Living joints had been successfully transplanted into animals said Dr Naughton, who is president of Advanced Tissue Sciences, a biotechnology company based in California.

The first human trials involving laboratory-grown cartilage are to begin in the United States and the United Kingdom next year.

"This is not science fiction. Physiological transplants replacing the plastic and metal currently used will happen some day," Dr Naughton said.

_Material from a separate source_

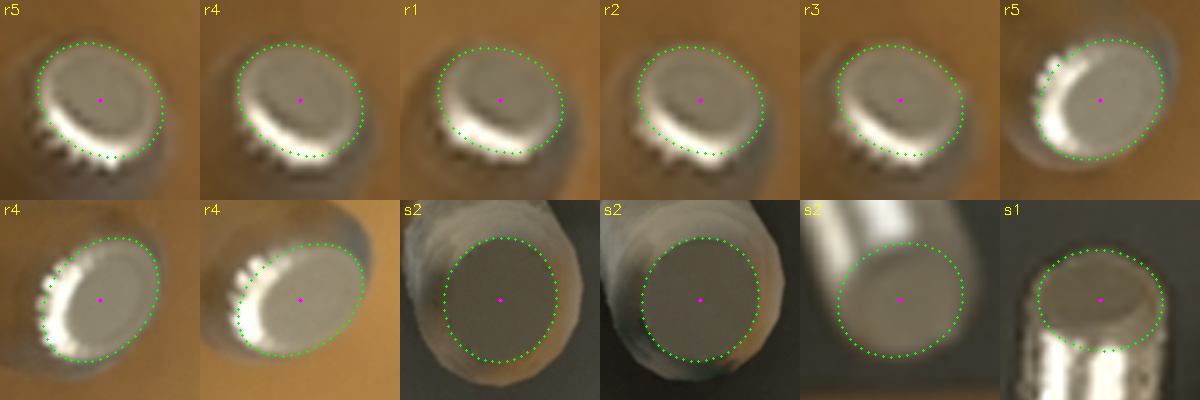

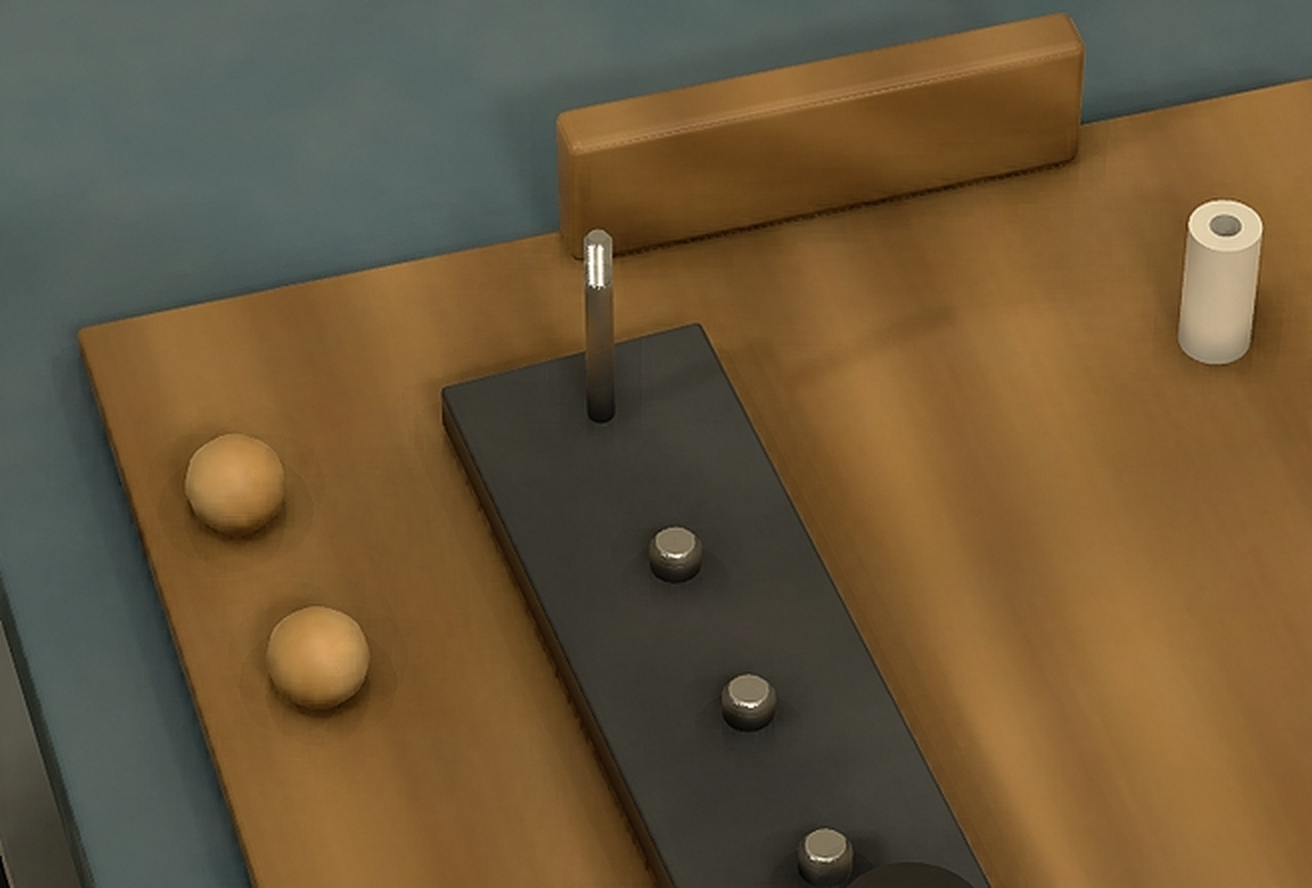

She added that the difficulties of growing human cells in the laboratory had been overcome by studying the normal growth process. That meant tight control of temperature, oxygen, nutrition and waste removal.

"In nine months in the womb a human develops from one cell to a fully grown foetus. By looking at the growing environment and what the cells need we have been able to mimic the state in the womb," Dr Naughton said.

"The only thing that limits transplant surgery is the availability of tissue and organs. Here we have the ability to grow tissue in the laboratory from starter cells that have been highly tested."

One cell bank taken from a single foreskin was enough to produce 5 million strips of Dermagraft skin.

The product, developed with Smith and Nephew, the pharmaceutical company, was designed for the treatment of foot ulcers. But Dr Naughton said that there was "no reason" why it should not be used to improve a scar.

"It could also be used to repair wrinkles. Collagen from cows has been tried but how much better to use human baby collagen," she said.

Livers had been grown for up to six months in culture and had made the right proteins and enzymes. Transplanting them was difficult because they needed a complex blood supply and they died before it could be established.

Heart muscle was "not difficult to grow at all", and a laboratory-grown version might one day be used to replace a patch of a diseased heart.

Trials of Dermagraft had shown that it speeded healing of foot ulcers in diabetics.

Although the product costs pounds 250 for each small square, and eight are needed for implanting at one week intervals, the total cost is still less than with conventional treatment, according to a review of the product by the University of York Health Economics Consortium.